In 2006, Dialogue staff published some ten articles in leading policy journals. These included an analysis of Washington’s waning influence in the region by Peter Hakim in Foreign Affairs; an incisive exploration of Hugo Chávez’s domestic and foreign policies by Michael Shifter in Foreign Affairs and an examination of the increasing fragmentation among and within the nations of Latin America by Shifter and Vinay Jawahar in Current History; a review of U.S. concerns over China’s rising influence in the hemisphere by Daniel Erikson in Military Review; and a survey of Mexico’s political landscape in advance of elections by Erikson in World Policy Journal, among several others. Book reviews by staff also appeared in Cuban Affairs and Latin American Politics & Society.

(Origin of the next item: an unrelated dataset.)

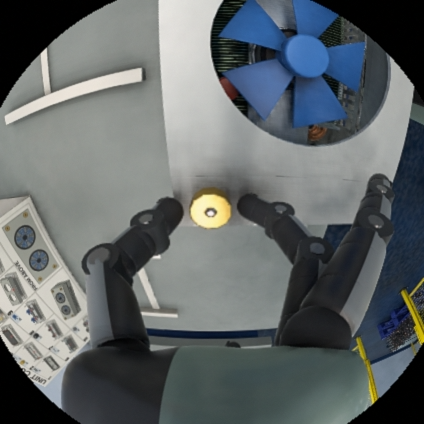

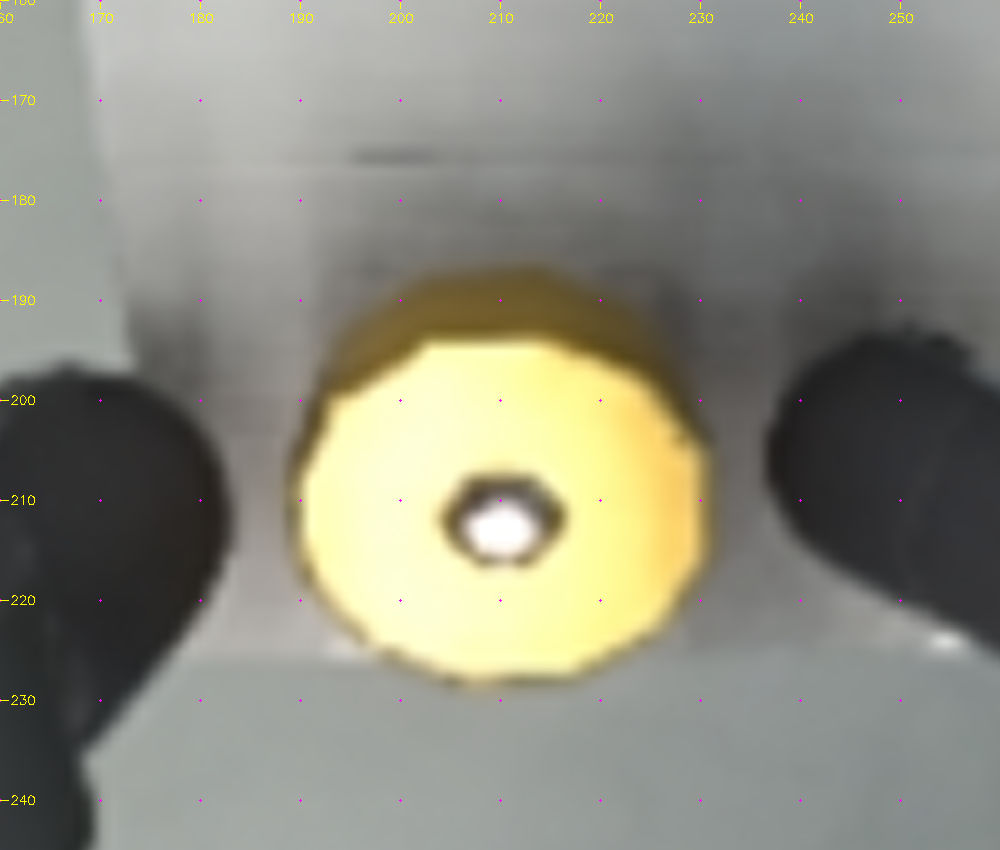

Dialogue staff also published nearly seventy articles in newspapers across the hemisphere such as The Washington Post, Los Angeles Times, Financial Times, The Miami Herald, The New York Daily News, El Mercurio, La Opinión, La Nación, and Confidencial, among others—on topics ranging from this year’s many electoral contests, to U.S. Cuba policy, the role of the OAS, and China’s looming presence in the region. Dialogue staff are regularly quoted by U.S., Latin American, and European newspapers and interviewed on television and radio.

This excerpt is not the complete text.